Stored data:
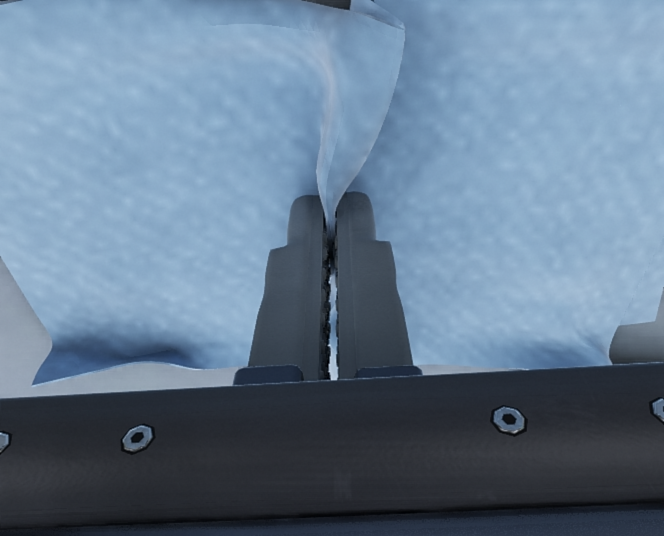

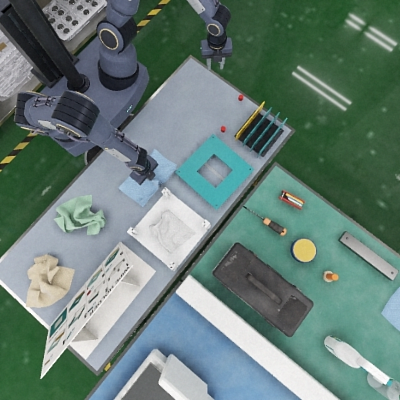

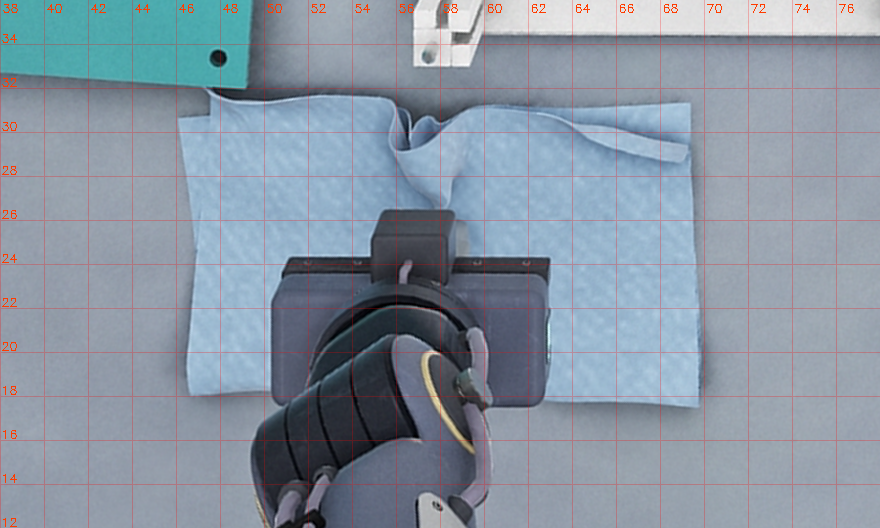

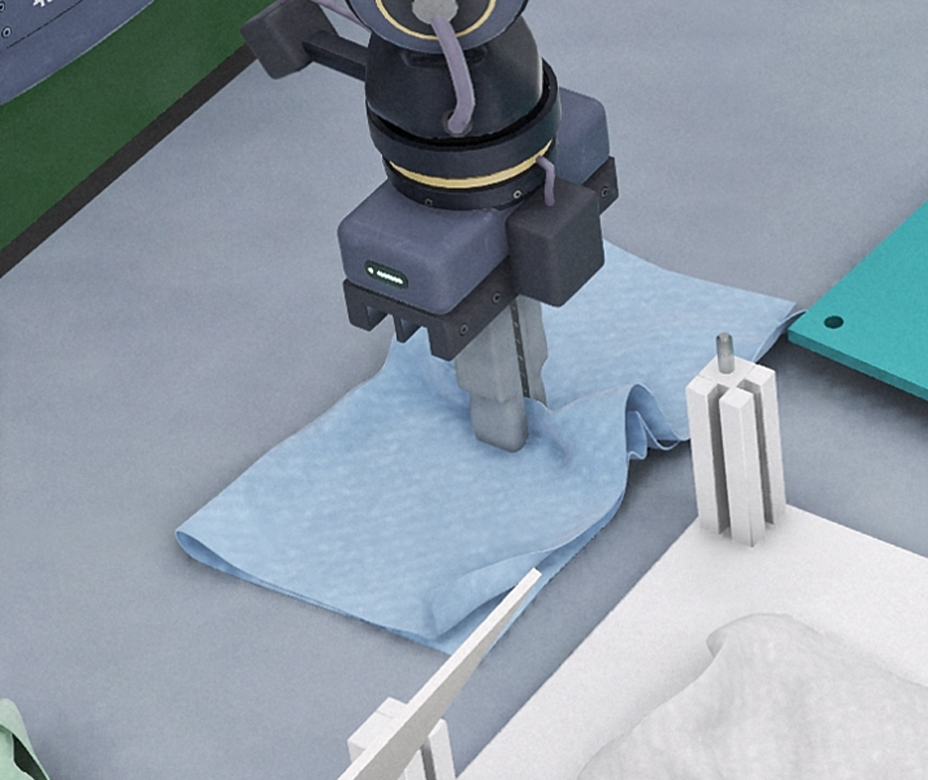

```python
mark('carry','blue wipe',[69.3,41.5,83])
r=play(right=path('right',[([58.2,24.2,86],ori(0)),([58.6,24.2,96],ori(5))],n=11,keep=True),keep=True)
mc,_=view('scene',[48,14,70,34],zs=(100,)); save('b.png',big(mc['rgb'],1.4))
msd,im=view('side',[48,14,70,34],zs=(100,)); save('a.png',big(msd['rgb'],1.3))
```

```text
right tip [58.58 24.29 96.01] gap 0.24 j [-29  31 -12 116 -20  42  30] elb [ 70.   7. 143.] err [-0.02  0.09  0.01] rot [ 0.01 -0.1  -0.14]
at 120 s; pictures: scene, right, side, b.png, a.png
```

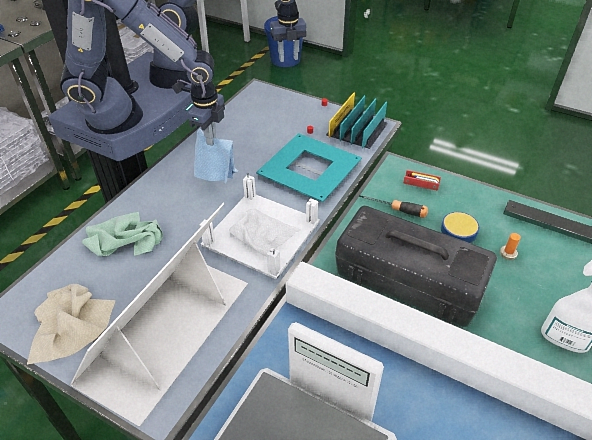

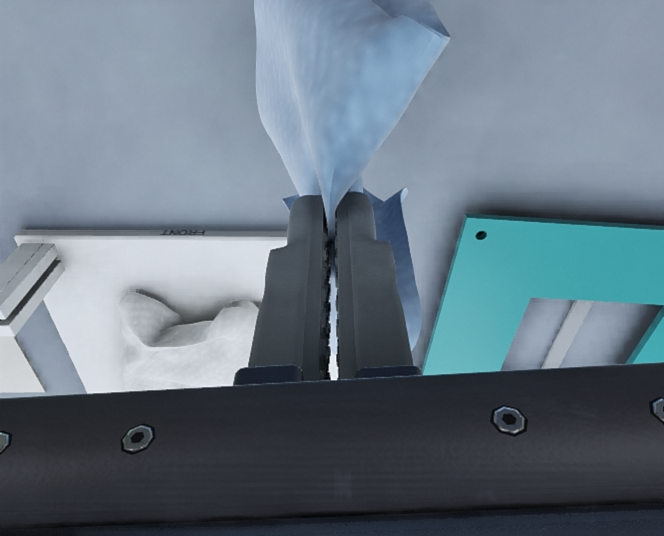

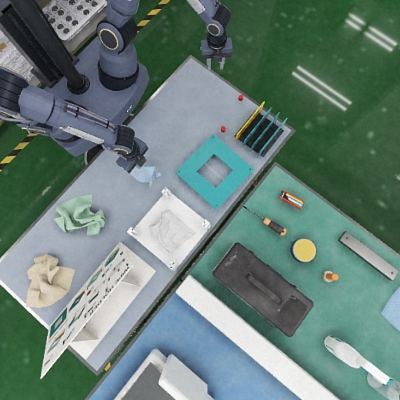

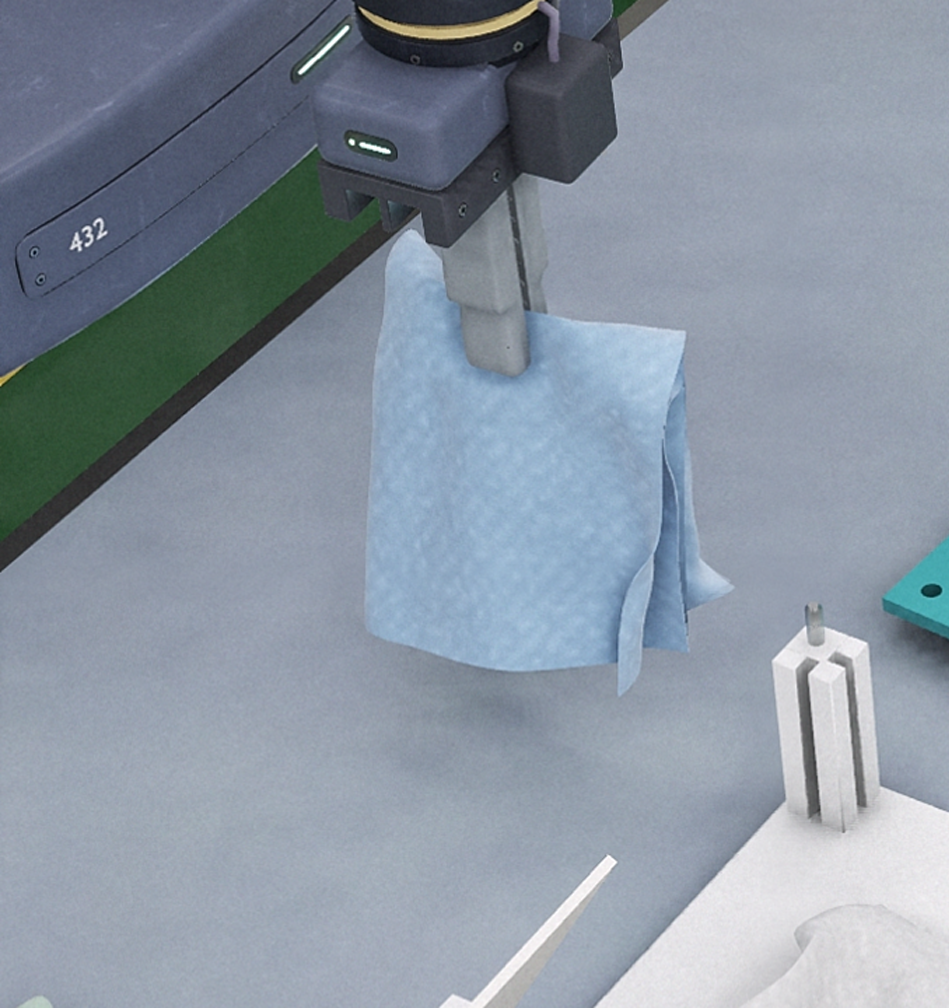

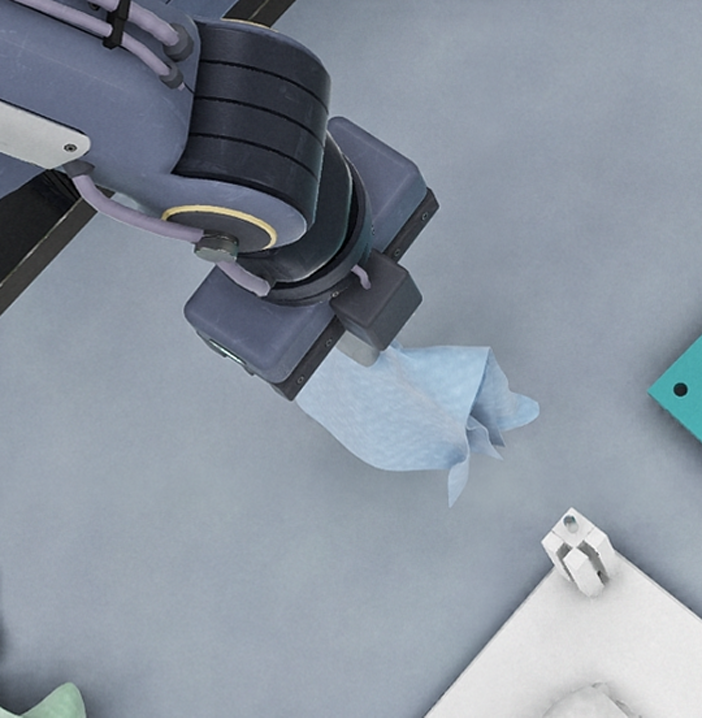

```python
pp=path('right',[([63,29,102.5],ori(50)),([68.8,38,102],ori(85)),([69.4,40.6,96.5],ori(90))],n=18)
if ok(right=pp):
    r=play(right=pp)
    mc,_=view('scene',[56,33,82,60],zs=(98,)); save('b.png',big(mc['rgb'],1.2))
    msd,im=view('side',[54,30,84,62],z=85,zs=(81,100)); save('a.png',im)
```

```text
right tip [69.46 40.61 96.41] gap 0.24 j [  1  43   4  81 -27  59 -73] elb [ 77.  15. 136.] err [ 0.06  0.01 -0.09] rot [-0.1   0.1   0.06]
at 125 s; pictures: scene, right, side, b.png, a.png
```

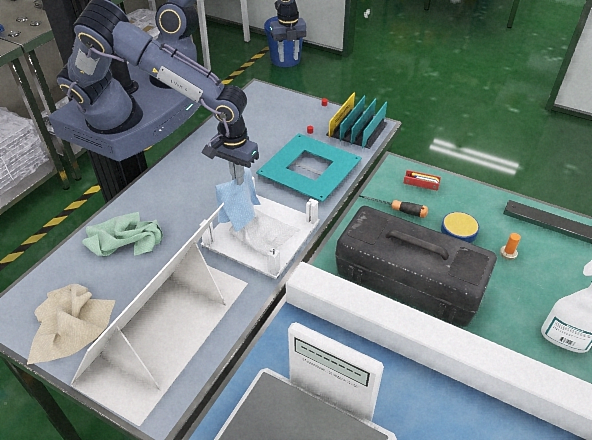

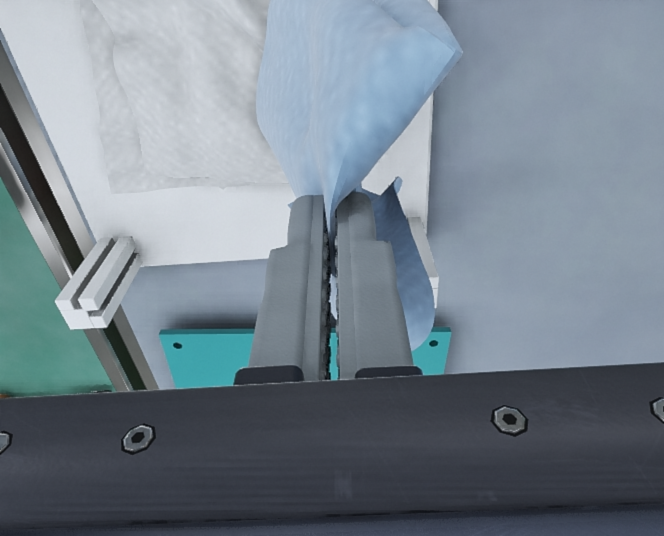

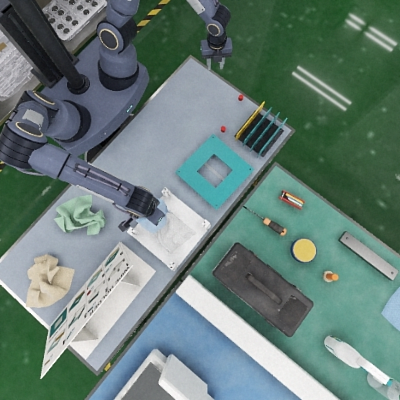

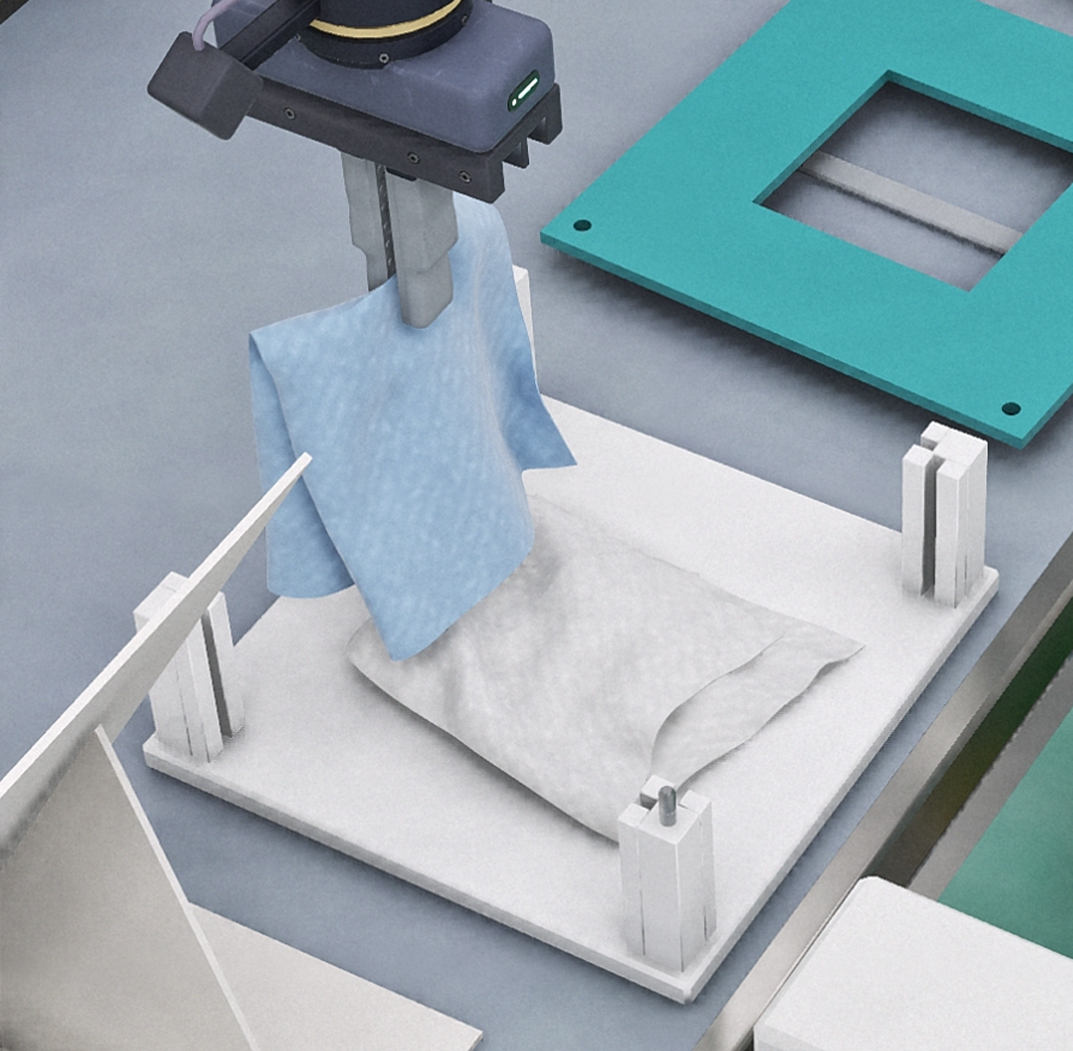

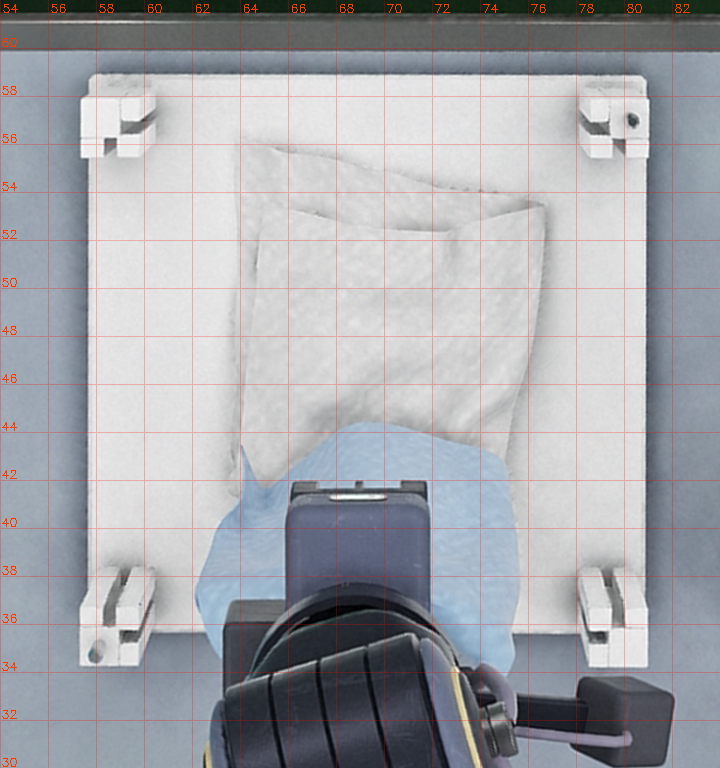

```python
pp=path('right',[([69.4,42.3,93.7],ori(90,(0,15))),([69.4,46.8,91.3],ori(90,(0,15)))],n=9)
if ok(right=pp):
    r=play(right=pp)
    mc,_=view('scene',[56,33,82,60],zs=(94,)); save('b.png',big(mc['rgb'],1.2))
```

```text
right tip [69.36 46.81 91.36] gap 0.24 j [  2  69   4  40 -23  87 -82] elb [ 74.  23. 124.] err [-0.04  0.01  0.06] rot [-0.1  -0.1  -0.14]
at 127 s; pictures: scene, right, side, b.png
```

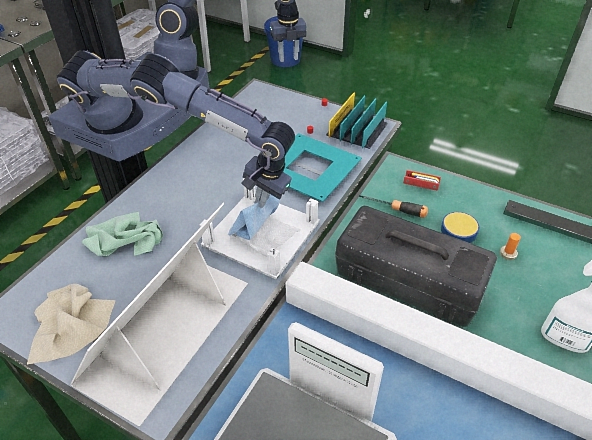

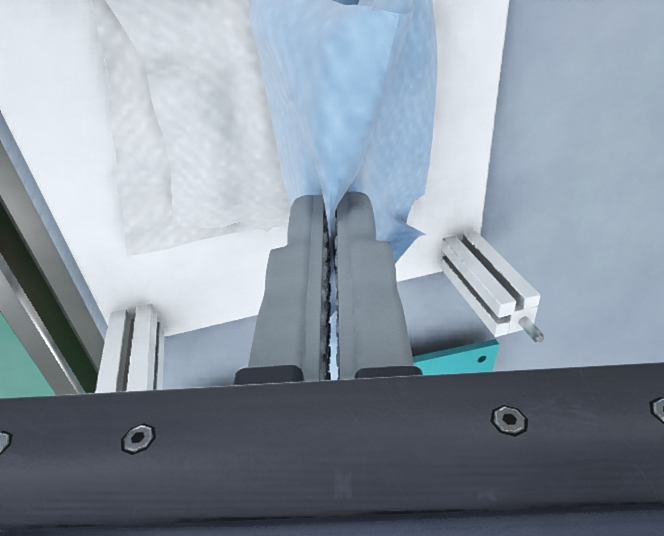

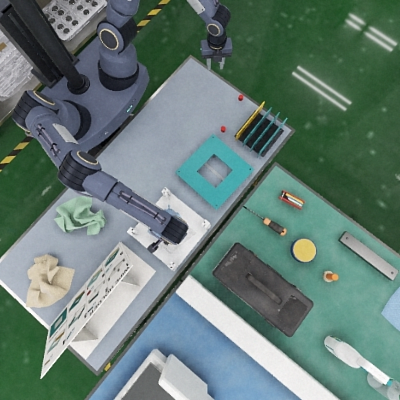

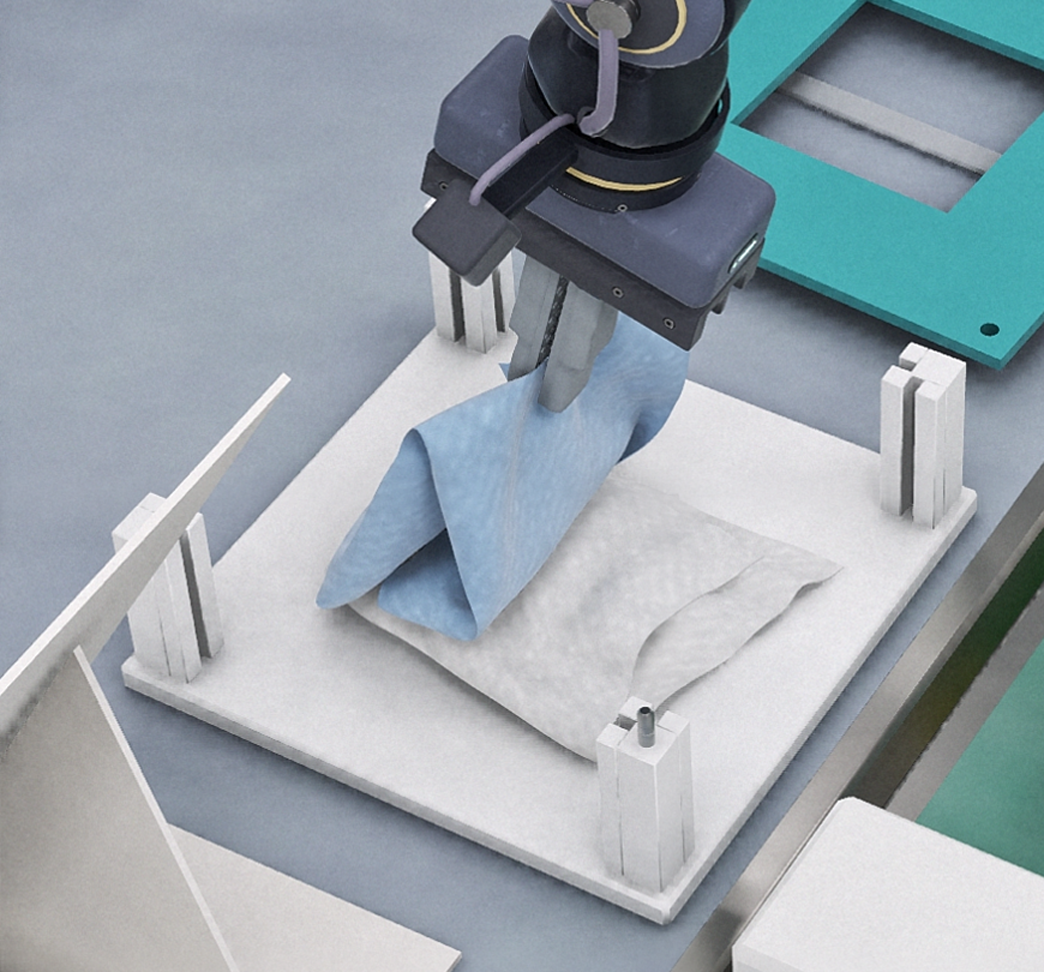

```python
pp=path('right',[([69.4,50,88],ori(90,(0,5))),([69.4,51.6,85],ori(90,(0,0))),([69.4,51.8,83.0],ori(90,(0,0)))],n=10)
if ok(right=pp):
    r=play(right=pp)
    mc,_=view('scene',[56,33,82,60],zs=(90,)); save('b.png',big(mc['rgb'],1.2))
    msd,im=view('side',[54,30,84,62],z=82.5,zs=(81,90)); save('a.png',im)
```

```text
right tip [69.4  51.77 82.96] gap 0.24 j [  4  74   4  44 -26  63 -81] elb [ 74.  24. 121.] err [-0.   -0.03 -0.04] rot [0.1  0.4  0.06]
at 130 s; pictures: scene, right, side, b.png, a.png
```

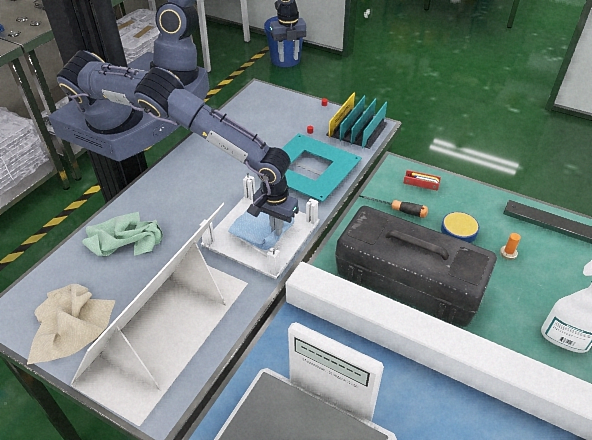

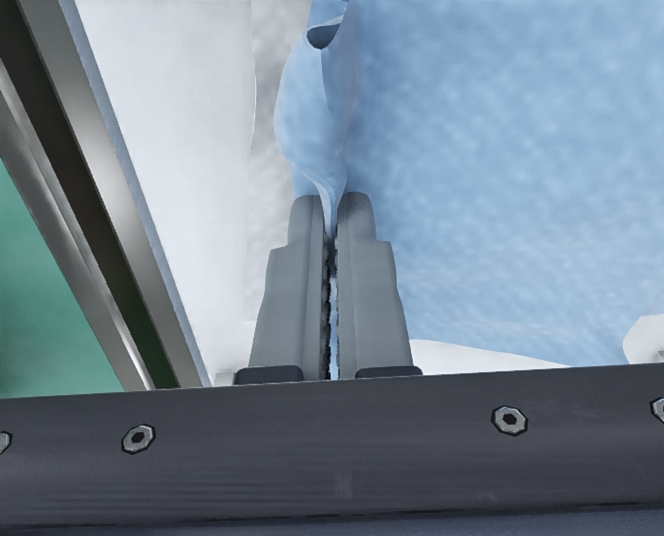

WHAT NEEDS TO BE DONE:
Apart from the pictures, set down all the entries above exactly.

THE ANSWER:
```python
mark('carry','blue wipe',[69.3,41.5,83])
r=play(right=path('right',[([58.2,24.2,86],ori(0)),([58.6,24.2,96],ori(5))],n=11,keep=True),keep=True)
mc,_=view('scene',[48,14,70,34],zs=(100,)); save('b.png',big(mc['rgb'],1.4))
msd,im=view('side',[48,14,70,34],zs=(100,)); save('a.png',big(msd['rgb'],1.3))
```

```text
right tip [58.58 24.29 96.01] gap 0.24 j [-29  31 -12 116 -20  42  30] elb [ 70.   7. 143.] err [-0.02  0.09  0.01] rot [ 0.01 -0.1  -0.14]
at 120 s; pictures: scene, right, side, b.png, a.png
```






```python
pp=path('right',[([63,29,102.5],ori(50)),([68.8,38,102],ori(85)),([69.4,40.6,96.5],ori(90))],n=18)
if ok(right=pp):
    r=play(right=pp)
    mc,_=view('scene',[56,33,82,60],zs=(98,)); save('b.png',big(mc['rgb'],1.2))
    msd,im=view('side',[54,30,84,62],z=85,zs=(81,100)); save('a.png',im)
```

```text
right tip [69.46 40.61 96.41] gap 0.24 j [  1  43   4  81 -27  59 -73] elb [ 77.  15. 136.] err [ 0.06  0.01 -0.09] rot [-0.1   0.1   0.06]
at 125 s; pictures: scene, right, side, b.png, a.png
```






```python
pp=path('right',[([69.4,42.3,93.7],ori(90,(0,15))),([69.4,46.8,91.3],ori(90,(0,15)))],n=9)
if ok(right=pp):
    r=play(right=pp)
    mc,_=view('scene',[56,33,82,60],zs=(94,)); save('b.png',big(mc['rgb'],1.2))
```

```text
right tip [69.36 46.81 91.36] gap 0.24 j [  2  69   4  40 -23  87 -82] elb [ 74.  23. 124.] err [-0.04  0.01  0.06] rot [-0.1  -0.1  -0.14]
at 127 s; pictures: scene, right, side, b.png
```





```python
pp=path('right',[([69.4,50,88],ori(90,(0,5))),([69.4,51.6,85],ori(90,(0,0))),([69.4,51.8,83.0],ori(90,(0,0)))],n=10)
if ok(right=pp):
    r=play(right=pp)
    mc,_=view('scene',[56,33,82,60],zs=(90,)); save('b.png',big(mc['rgb'],1.2))
    msd,im=view('side',[54,30,84,62],z=82.5,zs=(81,90)); save('a.png',im)
```

```text
right tip [69.4  51.77 82.96] gap 0.24 j [  4  74   4  44 -26  63 -81] elb [ 74.  24. 121.] err [-0.   -0.03 -0.04] rot [0.1  0.4  0.06]
at 130 s; pictures: scene, right, side, b.png, a.png
```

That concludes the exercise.